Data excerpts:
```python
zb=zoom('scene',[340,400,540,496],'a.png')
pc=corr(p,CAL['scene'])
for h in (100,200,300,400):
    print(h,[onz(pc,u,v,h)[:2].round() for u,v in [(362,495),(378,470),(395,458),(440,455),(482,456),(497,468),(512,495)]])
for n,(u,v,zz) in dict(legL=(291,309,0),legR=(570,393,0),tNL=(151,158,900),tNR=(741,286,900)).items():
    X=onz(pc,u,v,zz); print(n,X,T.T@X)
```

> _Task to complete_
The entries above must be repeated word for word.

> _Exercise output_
```python
zb=zoom('scene',[340,400,540,496],'a.png')
pc=corr(p,CAL['scene'])
for h in (100,200,300,400):
    print(h,[onz(pc,u,v,h)[:2].round() for u,v in [(362,495),(378,470),(395,458),(440,455),(482,456),(497,468),(512,495)]])
for n,(u,v,zz) in dict(legL=(291,309,0),legR=(570,393,0),tNL=(151,158,900),tNR=(741,286,900)).items():
    X=onz(pc,u,v,zz); print(n,X,T.T@X)
```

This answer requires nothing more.